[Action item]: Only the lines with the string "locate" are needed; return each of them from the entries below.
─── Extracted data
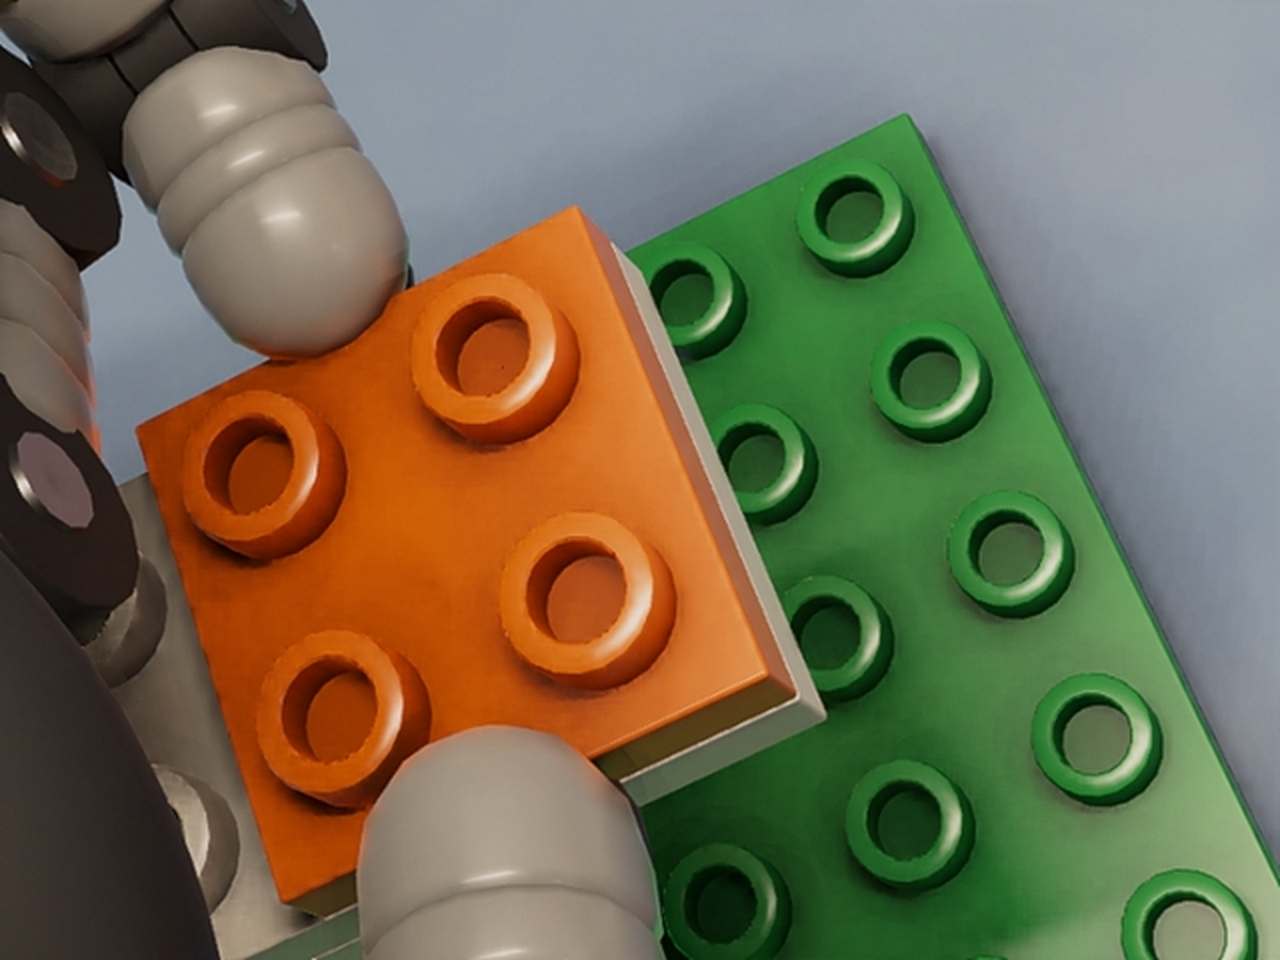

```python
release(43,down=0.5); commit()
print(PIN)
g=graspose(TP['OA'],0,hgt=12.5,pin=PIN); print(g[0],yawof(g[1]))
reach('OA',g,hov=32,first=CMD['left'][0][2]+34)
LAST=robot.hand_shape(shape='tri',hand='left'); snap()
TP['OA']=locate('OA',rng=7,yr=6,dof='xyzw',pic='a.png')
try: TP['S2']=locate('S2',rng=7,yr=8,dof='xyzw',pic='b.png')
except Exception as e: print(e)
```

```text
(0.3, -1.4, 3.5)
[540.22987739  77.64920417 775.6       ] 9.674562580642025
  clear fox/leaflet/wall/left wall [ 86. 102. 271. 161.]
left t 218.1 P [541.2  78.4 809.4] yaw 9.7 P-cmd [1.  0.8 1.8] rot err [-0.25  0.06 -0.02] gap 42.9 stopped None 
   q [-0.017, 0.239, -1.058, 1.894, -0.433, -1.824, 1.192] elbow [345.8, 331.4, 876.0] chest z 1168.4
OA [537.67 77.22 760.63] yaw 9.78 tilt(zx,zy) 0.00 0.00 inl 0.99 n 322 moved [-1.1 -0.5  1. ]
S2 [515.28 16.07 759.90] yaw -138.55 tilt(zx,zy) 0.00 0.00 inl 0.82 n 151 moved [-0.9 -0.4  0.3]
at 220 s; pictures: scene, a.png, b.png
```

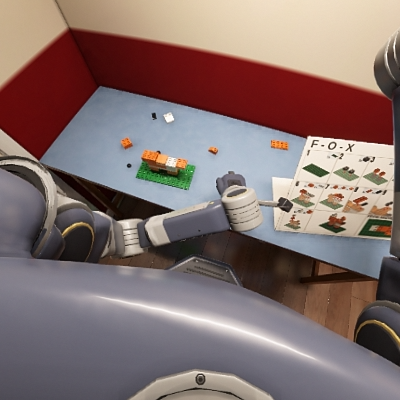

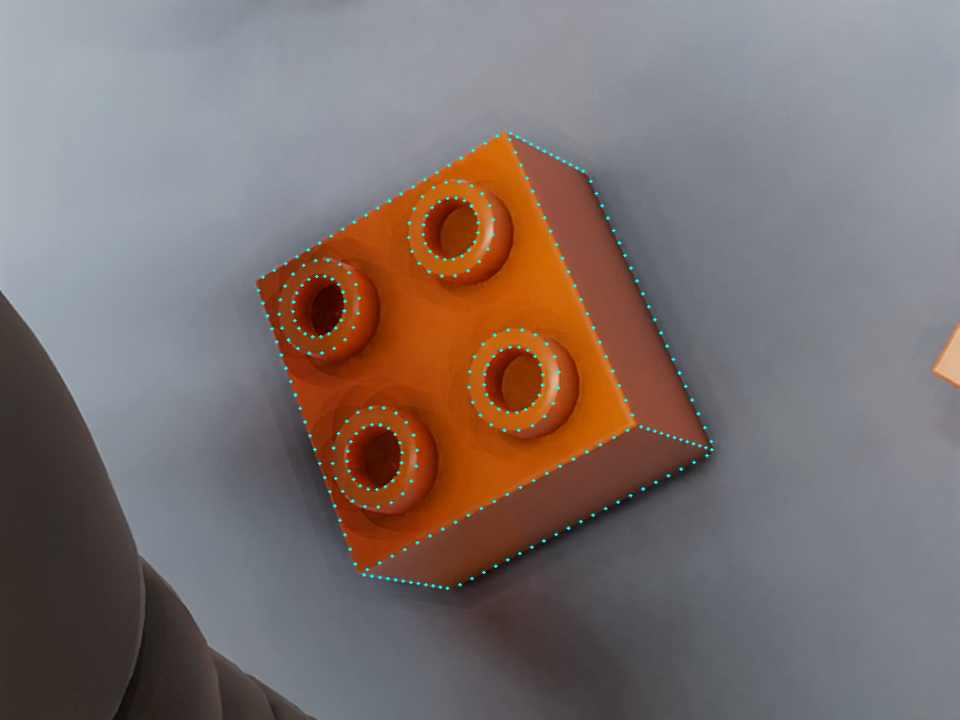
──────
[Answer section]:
TP['OA']=locate('OA',rng=7,yr=6,dof='xyzw',pic='a.png')
try: TP['S2']=locate('S2',rng=7,yr=8,dof='xyzw',pic='b.png')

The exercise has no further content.